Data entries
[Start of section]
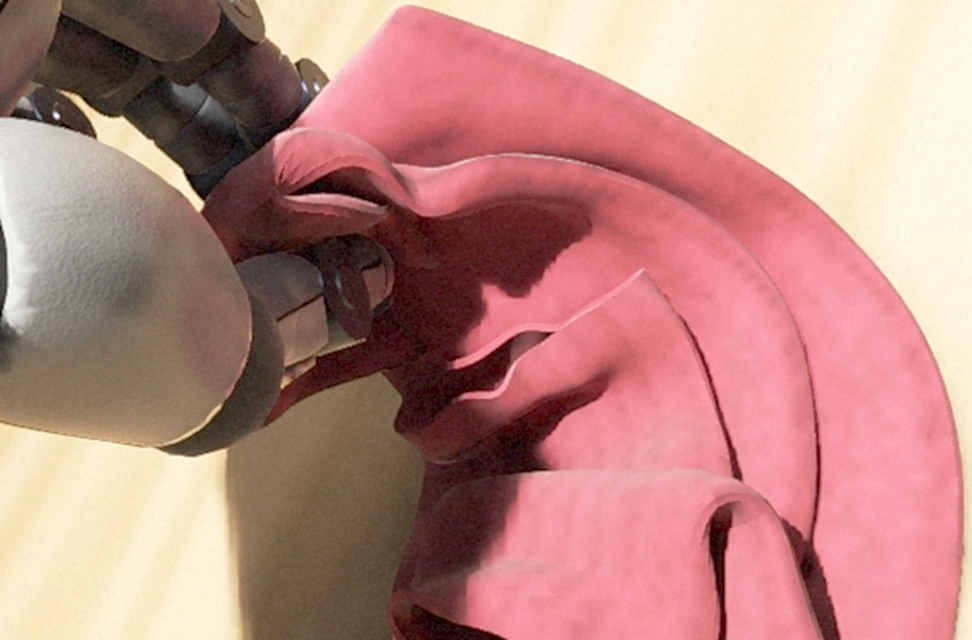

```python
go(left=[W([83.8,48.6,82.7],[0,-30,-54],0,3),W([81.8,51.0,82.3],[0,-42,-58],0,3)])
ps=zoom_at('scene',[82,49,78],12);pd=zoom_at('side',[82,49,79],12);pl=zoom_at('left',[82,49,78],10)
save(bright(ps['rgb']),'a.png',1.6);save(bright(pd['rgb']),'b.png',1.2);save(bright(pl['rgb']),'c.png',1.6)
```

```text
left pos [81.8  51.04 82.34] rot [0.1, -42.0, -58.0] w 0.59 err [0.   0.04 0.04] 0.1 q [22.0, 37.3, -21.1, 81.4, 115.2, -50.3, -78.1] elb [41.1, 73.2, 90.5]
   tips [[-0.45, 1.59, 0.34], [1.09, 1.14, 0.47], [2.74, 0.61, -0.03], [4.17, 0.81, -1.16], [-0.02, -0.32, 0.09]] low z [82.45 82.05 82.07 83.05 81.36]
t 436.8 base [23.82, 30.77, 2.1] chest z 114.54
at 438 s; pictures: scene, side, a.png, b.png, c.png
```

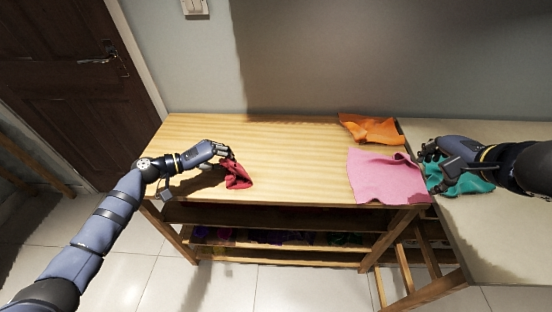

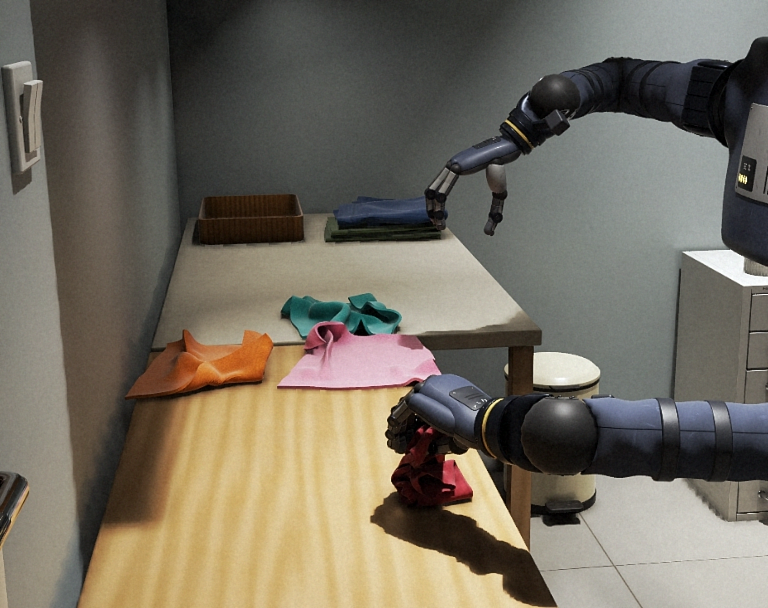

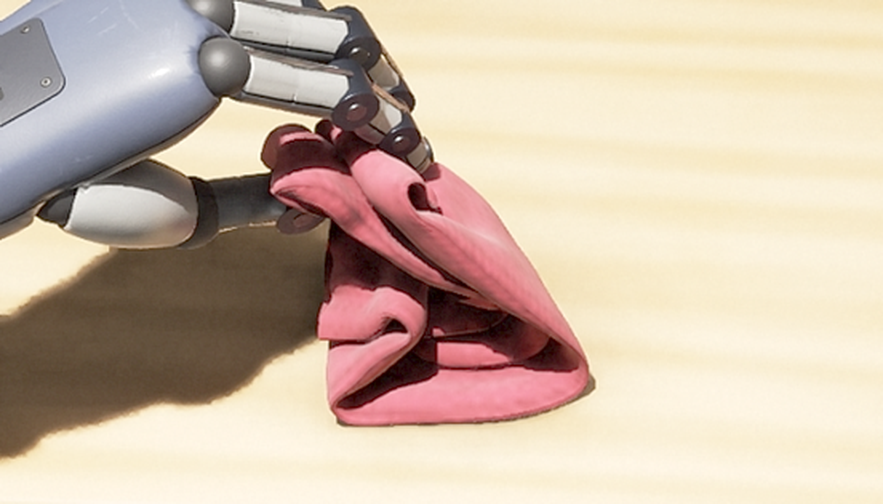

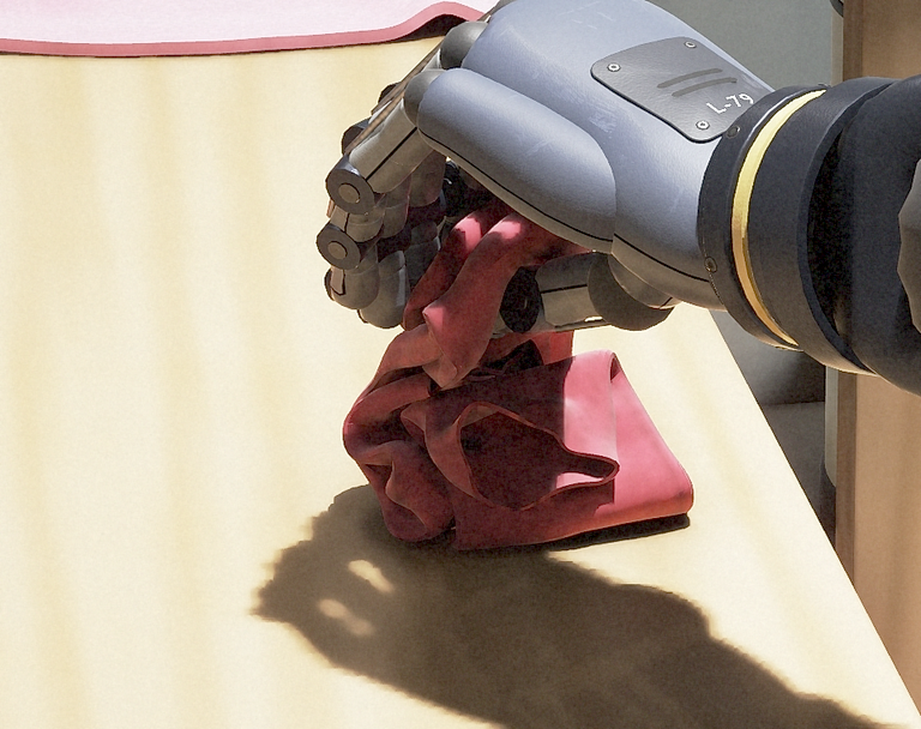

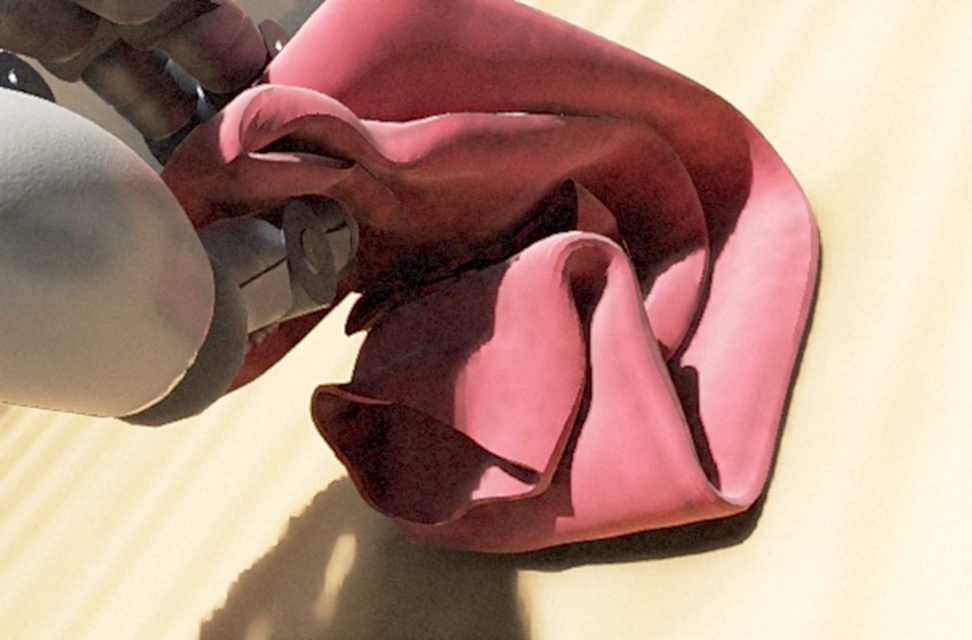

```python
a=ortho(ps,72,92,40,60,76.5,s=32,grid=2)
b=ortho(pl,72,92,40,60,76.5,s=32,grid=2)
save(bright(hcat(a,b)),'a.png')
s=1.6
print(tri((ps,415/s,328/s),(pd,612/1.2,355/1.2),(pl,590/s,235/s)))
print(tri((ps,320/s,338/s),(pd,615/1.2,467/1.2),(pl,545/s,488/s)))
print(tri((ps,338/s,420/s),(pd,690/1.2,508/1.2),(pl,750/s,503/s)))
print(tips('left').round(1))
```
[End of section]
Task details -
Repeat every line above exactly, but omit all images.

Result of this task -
```python
go(left=[W([83.8,48.6,82.7],[0,-30,-54],0,3),W([81.8,51.0,82.3],[0,-42,-58],0,3)])
ps=zoom_at('scene',[82,49,78],12);pd=zoom_at('side',[82,49,79],12);pl=zoom_at('left',[82,49,78],10)
save(bright(ps['rgb']),'a.png',1.6);save(bright(pd['rgb']),'b.png',1.2);save(bright(pl['rgb']),'c.png',1.6)
```

```text
left pos [81.8  51.04 82.34] rot [0.1, -42.0, -58.0] w 0.59 err [0.   0.04 0.04] 0.1 q [22.0, 37.3, -21.1, 81.4, 115.2, -50.3, -78.1] elb [41.1, 73.2, 90.5]
   tips [[-0.45, 1.59, 0.34], [1.09, 1.14, 0.47], [2.74, 0.61, -0.03], [4.17, 0.81, -1.16], [-0.02, -0.32, 0.09]] low z [82.45 82.05 82.07 83.05 81.36]
t 436.8 base [23.82, 30.77, 2.1] chest z 114.54
at 438 s; pictures: scene, side, a.png, b.png, c.png
```






```python
a=ortho(ps,72,92,40,60,76.5,s=32,grid=2)
b=ortho(pl,72,92,40,60,76.5,s=32,grid=2)
save(bright(hcat(a,b)),'a.png')
s=1.6
print(tri((ps,415/s,328/s),(pd,612/1.2,355/1.2),(pl,590/s,235/s)))
print(tri((ps,320/s,338/s),(pd,615/1.2,467/1.2),(pl,545/s,488/s)))
print(tri((ps,338/s,420/s),(pd,690/1.2,508/1.2),(pl,750/s,503/s)))
print(tips('left').round(1))
```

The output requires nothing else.